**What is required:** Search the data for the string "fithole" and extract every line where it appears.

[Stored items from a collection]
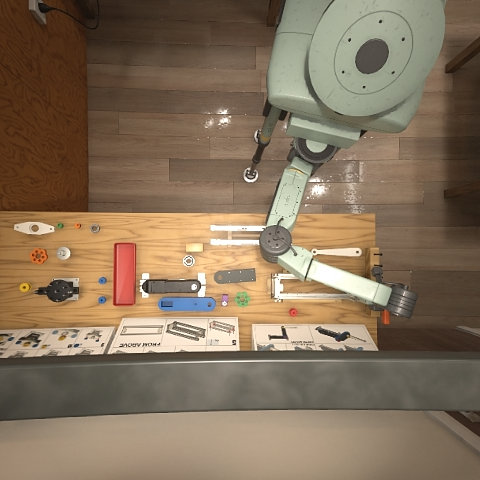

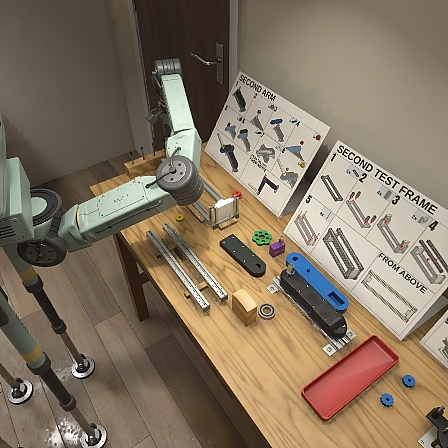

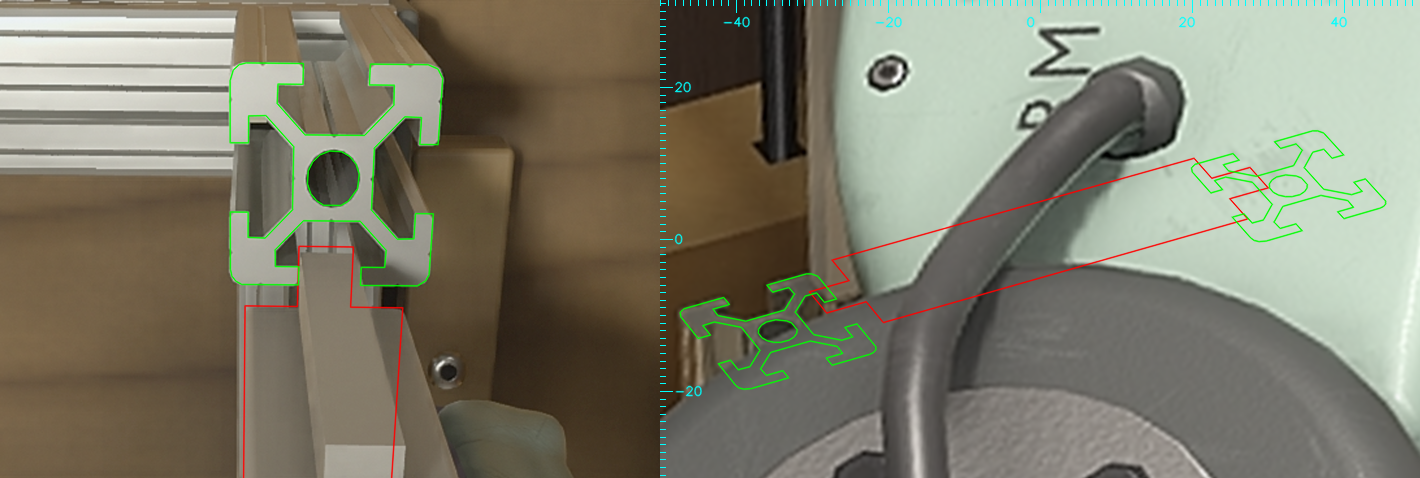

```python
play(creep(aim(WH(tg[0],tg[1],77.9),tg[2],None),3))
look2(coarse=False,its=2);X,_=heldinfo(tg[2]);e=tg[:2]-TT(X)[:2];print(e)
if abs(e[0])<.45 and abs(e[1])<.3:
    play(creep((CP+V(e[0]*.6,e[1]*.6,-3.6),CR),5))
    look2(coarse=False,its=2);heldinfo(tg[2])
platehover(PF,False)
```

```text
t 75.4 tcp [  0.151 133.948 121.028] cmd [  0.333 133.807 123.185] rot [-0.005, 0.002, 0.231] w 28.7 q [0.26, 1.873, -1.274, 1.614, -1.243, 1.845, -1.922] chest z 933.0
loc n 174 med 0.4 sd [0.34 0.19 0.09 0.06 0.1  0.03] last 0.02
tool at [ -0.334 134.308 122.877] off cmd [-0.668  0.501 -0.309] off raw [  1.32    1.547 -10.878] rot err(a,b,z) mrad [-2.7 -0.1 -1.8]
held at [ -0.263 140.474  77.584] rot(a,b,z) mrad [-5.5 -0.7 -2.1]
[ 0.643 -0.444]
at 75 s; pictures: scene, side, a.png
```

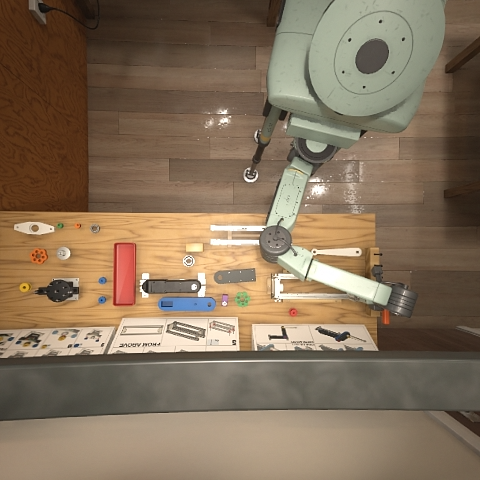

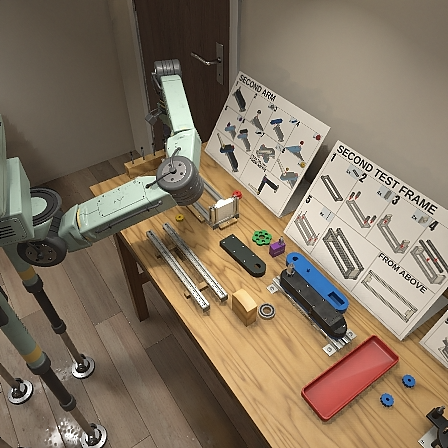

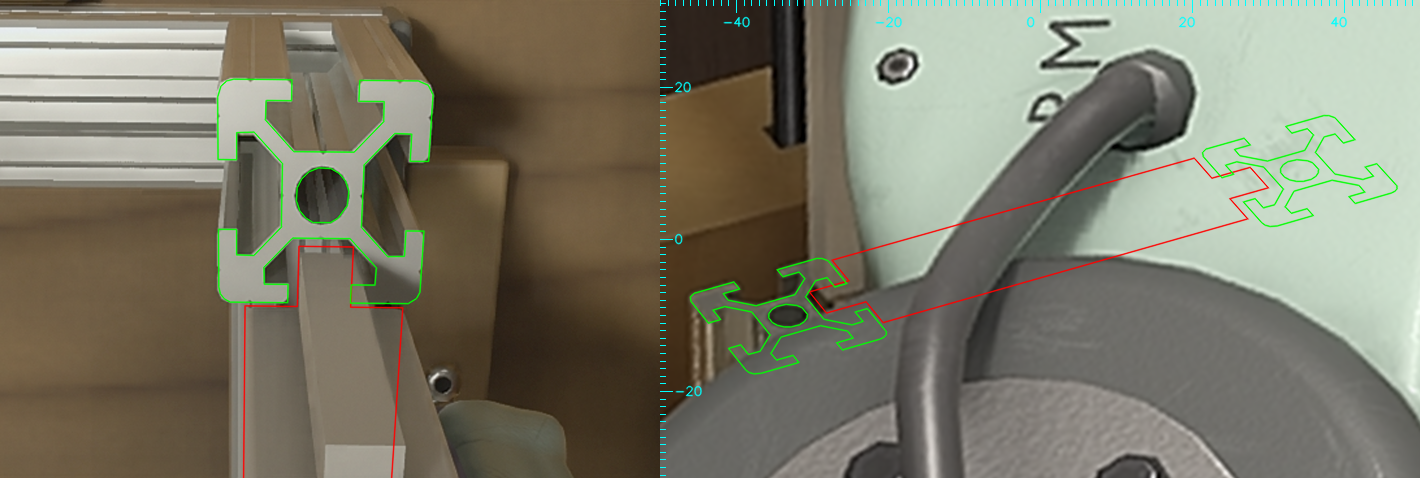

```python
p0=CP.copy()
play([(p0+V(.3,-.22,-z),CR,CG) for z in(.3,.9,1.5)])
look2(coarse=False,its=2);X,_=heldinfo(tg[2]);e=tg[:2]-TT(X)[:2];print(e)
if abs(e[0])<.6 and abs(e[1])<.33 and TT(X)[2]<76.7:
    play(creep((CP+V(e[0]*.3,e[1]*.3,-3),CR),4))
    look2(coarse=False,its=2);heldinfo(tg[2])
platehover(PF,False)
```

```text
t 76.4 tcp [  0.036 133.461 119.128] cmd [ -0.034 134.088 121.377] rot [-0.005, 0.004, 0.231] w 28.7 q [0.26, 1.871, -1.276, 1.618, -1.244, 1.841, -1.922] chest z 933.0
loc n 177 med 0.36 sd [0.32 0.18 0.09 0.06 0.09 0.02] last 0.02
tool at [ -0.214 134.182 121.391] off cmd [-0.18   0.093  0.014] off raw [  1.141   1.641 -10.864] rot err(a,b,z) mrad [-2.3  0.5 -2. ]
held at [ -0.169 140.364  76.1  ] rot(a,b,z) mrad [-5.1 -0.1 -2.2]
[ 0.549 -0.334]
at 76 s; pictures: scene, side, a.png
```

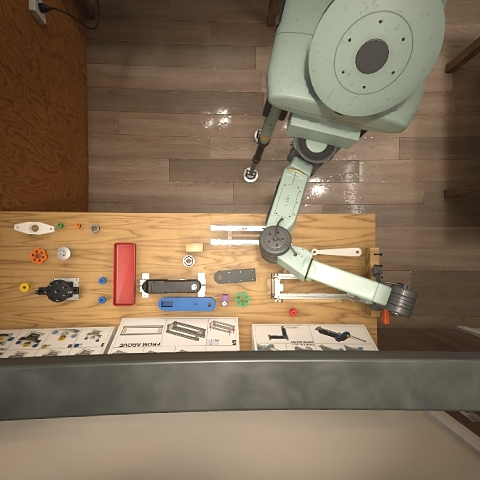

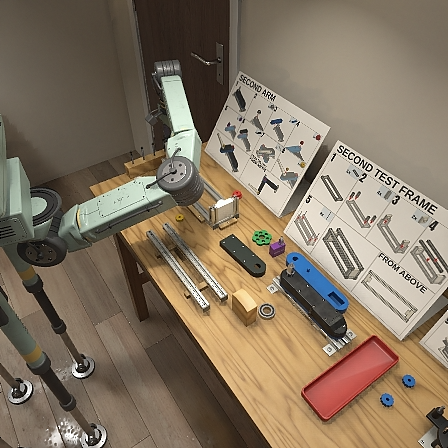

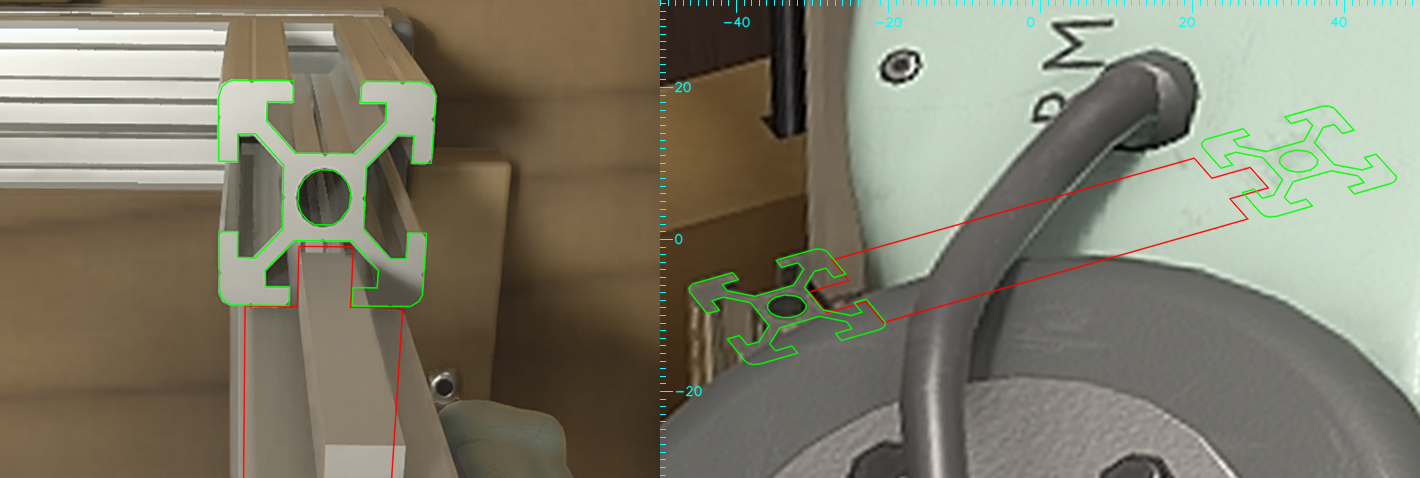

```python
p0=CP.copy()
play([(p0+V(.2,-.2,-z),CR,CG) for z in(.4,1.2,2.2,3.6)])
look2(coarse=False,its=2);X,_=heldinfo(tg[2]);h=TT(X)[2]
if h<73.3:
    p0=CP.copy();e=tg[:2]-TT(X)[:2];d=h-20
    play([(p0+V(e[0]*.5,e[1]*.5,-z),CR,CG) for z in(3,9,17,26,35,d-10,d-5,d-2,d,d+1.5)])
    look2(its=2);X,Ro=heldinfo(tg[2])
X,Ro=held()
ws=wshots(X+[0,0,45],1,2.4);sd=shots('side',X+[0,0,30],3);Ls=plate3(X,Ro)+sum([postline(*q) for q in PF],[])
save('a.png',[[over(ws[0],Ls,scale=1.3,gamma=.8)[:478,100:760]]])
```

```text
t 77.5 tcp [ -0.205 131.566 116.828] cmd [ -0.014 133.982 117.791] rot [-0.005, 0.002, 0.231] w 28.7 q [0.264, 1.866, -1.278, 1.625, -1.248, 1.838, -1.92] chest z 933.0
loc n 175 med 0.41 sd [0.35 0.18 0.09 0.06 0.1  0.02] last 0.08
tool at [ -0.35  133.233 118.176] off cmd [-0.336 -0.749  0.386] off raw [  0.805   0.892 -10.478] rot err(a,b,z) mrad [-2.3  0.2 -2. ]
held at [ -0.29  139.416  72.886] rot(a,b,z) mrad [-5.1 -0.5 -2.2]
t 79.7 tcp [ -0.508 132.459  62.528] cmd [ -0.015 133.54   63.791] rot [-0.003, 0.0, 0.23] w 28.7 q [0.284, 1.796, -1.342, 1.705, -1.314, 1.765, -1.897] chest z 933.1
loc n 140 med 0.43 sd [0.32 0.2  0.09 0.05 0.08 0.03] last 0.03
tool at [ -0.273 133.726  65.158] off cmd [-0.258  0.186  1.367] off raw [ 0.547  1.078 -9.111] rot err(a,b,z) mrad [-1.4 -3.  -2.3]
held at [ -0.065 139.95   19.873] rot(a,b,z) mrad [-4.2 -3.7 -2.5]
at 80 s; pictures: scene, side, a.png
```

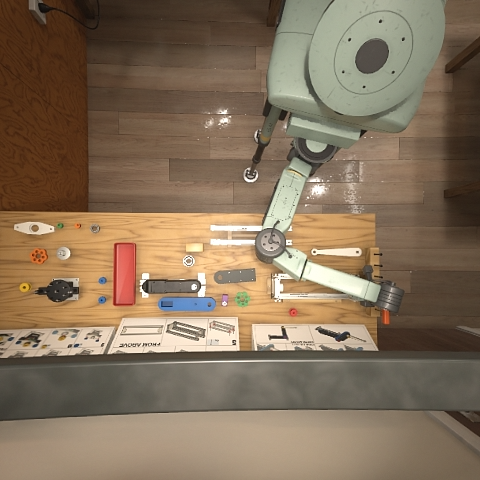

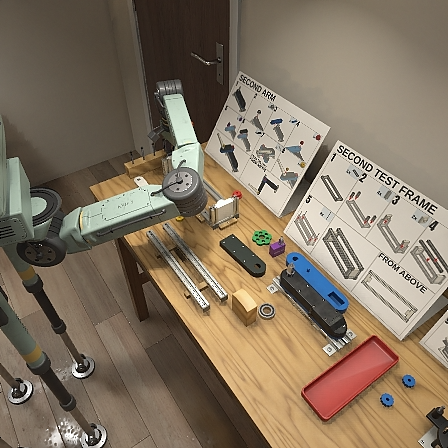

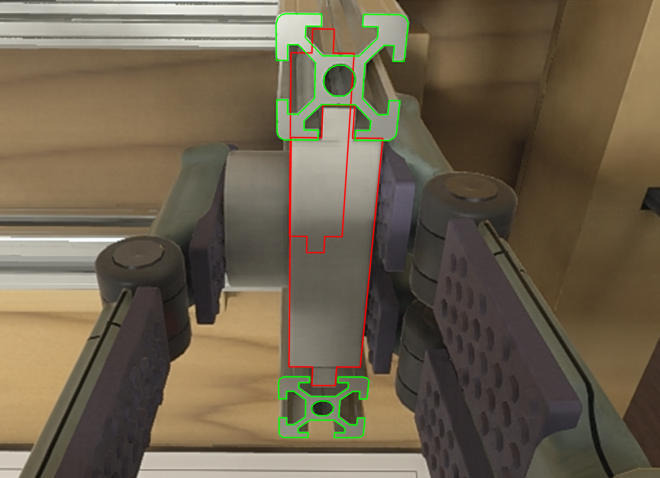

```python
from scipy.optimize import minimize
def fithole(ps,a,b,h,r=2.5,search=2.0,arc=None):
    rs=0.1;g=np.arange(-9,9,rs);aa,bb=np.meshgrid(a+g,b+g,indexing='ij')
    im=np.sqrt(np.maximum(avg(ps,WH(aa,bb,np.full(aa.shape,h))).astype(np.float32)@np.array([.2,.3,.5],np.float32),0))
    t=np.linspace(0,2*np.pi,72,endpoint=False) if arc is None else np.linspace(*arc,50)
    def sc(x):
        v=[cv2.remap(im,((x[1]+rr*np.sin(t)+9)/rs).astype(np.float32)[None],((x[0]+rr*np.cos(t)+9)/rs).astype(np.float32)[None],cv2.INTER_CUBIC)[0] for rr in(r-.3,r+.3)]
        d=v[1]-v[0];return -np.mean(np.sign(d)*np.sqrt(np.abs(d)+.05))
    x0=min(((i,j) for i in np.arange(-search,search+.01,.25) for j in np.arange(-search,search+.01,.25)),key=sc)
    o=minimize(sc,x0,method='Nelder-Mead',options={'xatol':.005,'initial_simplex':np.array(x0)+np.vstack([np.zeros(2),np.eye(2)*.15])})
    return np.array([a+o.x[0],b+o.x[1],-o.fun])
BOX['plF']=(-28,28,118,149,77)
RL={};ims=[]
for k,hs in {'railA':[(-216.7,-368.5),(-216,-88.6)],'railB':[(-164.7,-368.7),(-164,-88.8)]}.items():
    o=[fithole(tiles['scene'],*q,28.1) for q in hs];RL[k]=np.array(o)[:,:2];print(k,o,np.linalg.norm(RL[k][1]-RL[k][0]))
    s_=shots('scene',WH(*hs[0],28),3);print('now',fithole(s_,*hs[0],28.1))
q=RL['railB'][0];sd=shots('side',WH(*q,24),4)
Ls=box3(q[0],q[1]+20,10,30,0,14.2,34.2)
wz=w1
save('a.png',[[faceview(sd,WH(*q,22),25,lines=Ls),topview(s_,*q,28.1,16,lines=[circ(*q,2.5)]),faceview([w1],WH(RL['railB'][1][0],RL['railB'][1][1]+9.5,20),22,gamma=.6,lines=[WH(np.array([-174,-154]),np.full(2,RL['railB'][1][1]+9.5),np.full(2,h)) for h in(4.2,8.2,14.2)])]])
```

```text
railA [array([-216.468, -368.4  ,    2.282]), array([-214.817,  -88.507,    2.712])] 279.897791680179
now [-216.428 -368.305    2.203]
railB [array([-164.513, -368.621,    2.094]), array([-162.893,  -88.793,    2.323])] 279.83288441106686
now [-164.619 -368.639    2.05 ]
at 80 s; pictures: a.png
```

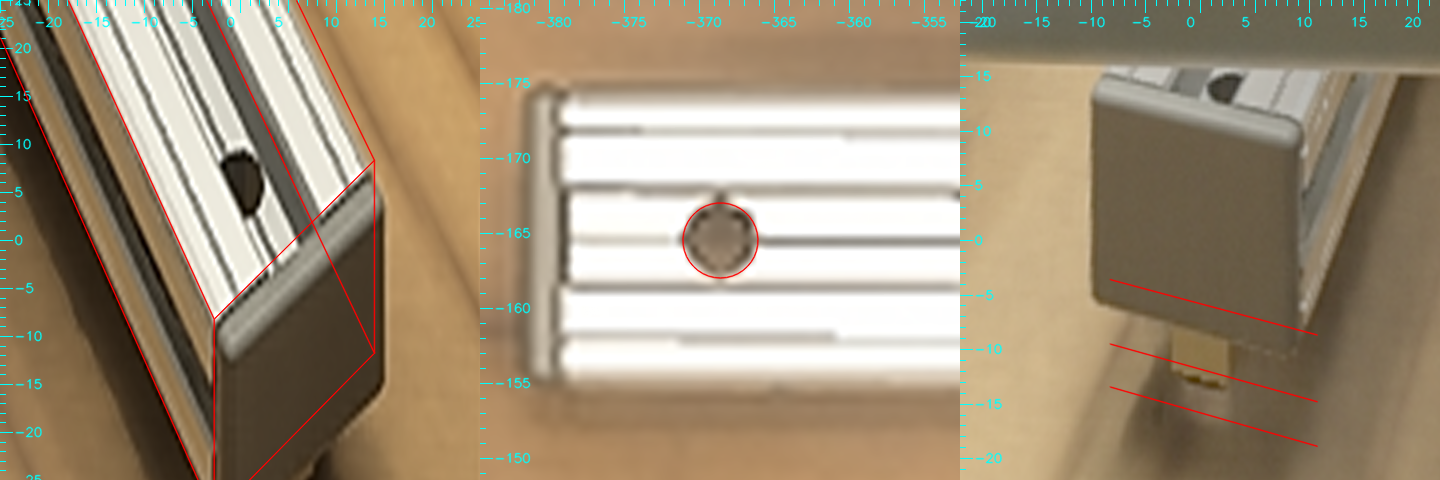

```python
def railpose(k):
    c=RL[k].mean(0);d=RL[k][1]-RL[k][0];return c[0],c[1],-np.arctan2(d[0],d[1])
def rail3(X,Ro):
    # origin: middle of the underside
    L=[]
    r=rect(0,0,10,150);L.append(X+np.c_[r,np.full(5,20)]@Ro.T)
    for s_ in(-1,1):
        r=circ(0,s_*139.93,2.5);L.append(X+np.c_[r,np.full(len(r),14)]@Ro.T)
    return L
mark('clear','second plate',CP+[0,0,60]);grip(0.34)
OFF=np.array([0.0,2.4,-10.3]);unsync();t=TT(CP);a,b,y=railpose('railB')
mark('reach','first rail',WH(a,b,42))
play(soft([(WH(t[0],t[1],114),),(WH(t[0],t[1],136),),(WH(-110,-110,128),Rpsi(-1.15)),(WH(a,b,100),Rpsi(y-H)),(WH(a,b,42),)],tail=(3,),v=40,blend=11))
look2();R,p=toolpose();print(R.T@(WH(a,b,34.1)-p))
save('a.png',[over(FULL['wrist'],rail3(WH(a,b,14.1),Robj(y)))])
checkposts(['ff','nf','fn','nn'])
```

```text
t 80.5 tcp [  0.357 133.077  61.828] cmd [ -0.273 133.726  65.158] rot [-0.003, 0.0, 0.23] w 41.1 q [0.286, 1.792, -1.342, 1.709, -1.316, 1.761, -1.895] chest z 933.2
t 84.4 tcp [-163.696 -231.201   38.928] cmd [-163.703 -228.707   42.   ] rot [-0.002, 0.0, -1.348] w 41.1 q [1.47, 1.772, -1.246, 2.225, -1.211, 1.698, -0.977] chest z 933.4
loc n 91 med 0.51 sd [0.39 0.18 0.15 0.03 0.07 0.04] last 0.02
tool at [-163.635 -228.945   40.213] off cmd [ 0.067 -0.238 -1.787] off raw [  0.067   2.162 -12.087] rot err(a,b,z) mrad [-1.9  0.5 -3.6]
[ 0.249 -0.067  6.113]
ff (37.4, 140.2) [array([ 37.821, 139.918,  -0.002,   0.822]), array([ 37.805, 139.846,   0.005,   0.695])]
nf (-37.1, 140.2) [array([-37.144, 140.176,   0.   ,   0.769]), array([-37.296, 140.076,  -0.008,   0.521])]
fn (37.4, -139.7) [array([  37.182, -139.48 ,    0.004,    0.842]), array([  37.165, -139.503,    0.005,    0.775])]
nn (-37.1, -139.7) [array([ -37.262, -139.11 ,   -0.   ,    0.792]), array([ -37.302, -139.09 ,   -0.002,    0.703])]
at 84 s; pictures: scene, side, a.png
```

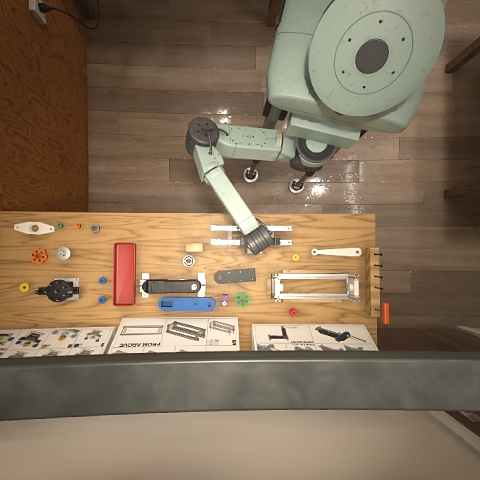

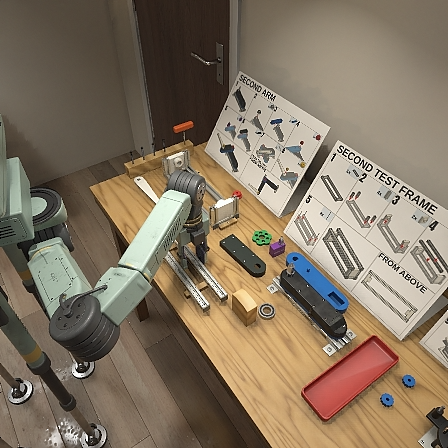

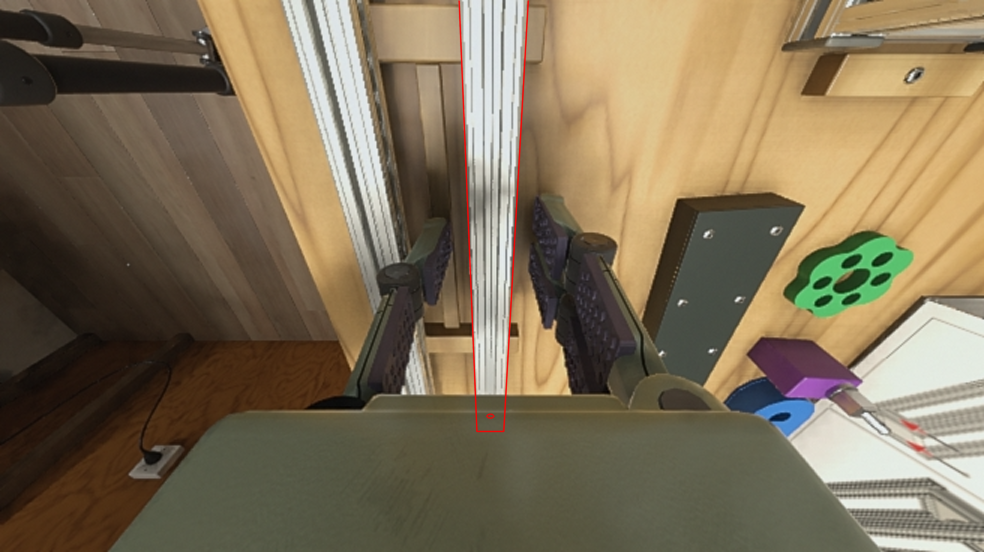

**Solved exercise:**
def fithole(ps,a,b,h,r=2.5,search=2.0,arc=None):
    o=[fithole(tiles['scene'],*q,28.1) for q in hs];RL[k]=np.array(o)[:,:2];print(k,o,np.linalg.norm(RL[k][1]-RL[k][0]))
    s_=shots('scene',WH(*hs[0],28),3);print('now',fithole(s_,*hs[0],28.1))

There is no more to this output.